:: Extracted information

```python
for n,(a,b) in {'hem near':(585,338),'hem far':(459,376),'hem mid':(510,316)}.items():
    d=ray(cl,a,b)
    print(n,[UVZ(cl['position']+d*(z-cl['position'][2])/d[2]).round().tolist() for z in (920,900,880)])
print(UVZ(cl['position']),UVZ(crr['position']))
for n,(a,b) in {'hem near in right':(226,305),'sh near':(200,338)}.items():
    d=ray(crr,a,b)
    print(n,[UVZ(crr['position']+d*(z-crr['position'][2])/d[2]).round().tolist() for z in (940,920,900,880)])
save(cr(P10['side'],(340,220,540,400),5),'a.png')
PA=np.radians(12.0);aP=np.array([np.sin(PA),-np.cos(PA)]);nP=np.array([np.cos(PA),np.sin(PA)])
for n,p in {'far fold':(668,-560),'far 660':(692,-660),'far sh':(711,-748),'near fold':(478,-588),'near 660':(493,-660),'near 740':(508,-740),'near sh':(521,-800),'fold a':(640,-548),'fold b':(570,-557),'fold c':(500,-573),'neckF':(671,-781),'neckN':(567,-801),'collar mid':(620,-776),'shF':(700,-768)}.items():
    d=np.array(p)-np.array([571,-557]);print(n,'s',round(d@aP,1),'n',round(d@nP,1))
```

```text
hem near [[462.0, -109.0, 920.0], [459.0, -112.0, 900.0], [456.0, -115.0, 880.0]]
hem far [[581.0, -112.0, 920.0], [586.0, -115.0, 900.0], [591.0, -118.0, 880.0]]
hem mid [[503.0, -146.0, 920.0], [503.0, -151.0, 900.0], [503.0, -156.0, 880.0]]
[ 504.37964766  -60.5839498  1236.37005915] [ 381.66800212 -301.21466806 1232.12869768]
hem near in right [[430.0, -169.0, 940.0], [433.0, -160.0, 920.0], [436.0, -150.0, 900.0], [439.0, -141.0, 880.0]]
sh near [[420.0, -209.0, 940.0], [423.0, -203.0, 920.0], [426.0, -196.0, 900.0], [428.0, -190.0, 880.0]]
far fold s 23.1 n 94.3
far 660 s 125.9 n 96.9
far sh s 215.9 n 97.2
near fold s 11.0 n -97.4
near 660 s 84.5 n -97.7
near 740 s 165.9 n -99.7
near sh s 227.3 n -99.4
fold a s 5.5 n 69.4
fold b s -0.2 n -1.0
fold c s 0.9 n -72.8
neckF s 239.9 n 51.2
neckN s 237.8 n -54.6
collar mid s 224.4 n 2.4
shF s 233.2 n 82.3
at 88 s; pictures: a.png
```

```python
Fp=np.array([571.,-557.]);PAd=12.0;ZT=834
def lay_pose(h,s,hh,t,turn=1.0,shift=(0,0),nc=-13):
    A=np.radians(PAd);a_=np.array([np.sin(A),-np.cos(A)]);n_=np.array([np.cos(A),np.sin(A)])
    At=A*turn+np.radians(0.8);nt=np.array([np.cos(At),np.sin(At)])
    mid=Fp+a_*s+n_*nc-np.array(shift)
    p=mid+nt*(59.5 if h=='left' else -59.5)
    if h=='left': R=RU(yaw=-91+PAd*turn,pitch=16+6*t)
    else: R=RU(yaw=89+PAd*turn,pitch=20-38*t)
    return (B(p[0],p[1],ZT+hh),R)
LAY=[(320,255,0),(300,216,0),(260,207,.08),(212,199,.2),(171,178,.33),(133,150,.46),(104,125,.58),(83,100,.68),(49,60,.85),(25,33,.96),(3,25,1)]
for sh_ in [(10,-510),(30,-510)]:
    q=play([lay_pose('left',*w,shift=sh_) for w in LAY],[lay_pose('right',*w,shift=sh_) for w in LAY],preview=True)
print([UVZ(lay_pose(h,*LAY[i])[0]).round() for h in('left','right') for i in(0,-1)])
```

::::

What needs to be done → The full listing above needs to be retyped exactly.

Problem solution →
```python
for n,(a,b) in {'hem near':(585,338),'hem far':(459,376),'hem mid':(510,316)}.items():
    d=ray(cl,a,b)
    print(n,[UVZ(cl['position']+d*(z-cl['position'][2])/d[2]).round().tolist() for z in (920,900,880)])
print(UVZ(cl['position']),UVZ(crr['position']))
for n,(a,b) in {'hem near in right':(226,305),'sh near':(200,338)}.items():
    d=ray(crr,a,b)
    print(n,[UVZ(crr['position']+d*(z-crr['position'][2])/d[2]).round().tolist() for z in (940,920,900,880)])
save(cr(P10['side'],(340,220,540,400),5),'a.png')
PA=np.radians(12.0);aP=np.array([np.sin(PA),-np.cos(PA)]);nP=np.array([np.cos(PA),np.sin(PA)])
for n,p in {'far fold':(668,-560),'far 660':(692,-660),'far sh':(711,-748),'near fold':(478,-588),'near 660':(493,-660),'near 740':(508,-740),'near sh':(521,-800),'fold a':(640,-548),'fold b':(570,-557),'fold c':(500,-573),'neckF':(671,-781),'neckN':(567,-801),'collar mid':(620,-776),'shF':(700,-768)}.items():
    d=np.array(p)-np.array([571,-557]);print(n,'s',round(d@aP,1),'n',round(d@nP,1))
```

```text
hem near [[462.0, -109.0, 920.0], [459.0, -112.0, 900.0], [456.0, -115.0, 880.0]]
hem far [[581.0, -112.0, 920.0], [586.0, -115.0, 900.0], [591.0, -118.0, 880.0]]
hem mid [[503.0, -146.0, 920.0], [503.0, -151.0, 900.0], [503.0, -156.0, 880.0]]
[ 504.37964766  -60.5839498  1236.37005915] [ 381.66800212 -301.21466806 1232.12869768]
hem near in right [[430.0, -169.0, 940.0], [433.0, -160.0, 920.0], [436.0, -150.0, 900.0], [439.0, -141.0, 880.0]]
sh near [[420.0, -209.0, 940.0], [423.0, -203.0, 920.0], [426.0, -196.0, 900.0], [428.0, -190.0, 880.0]]
far fold s 23.1 n 94.3
far 660 s 125.9 n 96.9
far sh s 215.9 n 97.2
near fold s 11.0 n -97.4
near 660 s 84.5 n -97.7
near 740 s 165.9 n -99.7
near sh s 227.3 n -99.4
fold a s 5.5 n 69.4
fold b s -0.2 n -1.0
fold c s 0.9 n -72.8
neckF s 239.9 n 51.2
neckN s 237.8 n -54.6
collar mid s 224.4 n 2.4
shF s 233.2 n 82.3
at 88 s; pictures: a.png
```

```python
Fp=np.array([571.,-557.]);PAd=12.0;ZT=834
def lay_pose(h,s,hh,t,turn=1.0,shift=(0,0),nc=-13):
    A=np.radians(PAd);a_=np.array([np.sin(A),-np.cos(A)]);n_=np.array([np.cos(A),np.sin(A)])
    At=A*turn+np.radians(0.8);nt=np.array([np.cos(At),np.sin(At)])
    mid=Fp+a_*s+n_*nc-np.array(shift)
    p=mid+nt*(59.5 if h=='left' else -59.5)
    if h=='left': R=RU(yaw=-91+PAd*turn,pitch=16+6*t)
    else: R=RU(yaw=89+PAd*turn,pitch=20-38*t)
    return (B(p[0],p[1],ZT+hh),R)
LAY=[(320,255,0),(300,216,0),(260,207,.08),(212,199,.2),(171,178,.33),(133,150,.46),(104,125,.58),(83,100,.68),(49,60,.85),(25,33,.96),(3,25,1)]
for sh_ in [(10,-510),(30,-510)]:
    q=play([lay_pose('left',*w,shift=sh_) for w in LAY],[lay_pose('right',*w,shift=sh_) for w in LAY],preview=True)
print([UVZ(lay_pose(h,*LAY[i])[0]).round() for h in('left','right') for i in(0,-1)])
```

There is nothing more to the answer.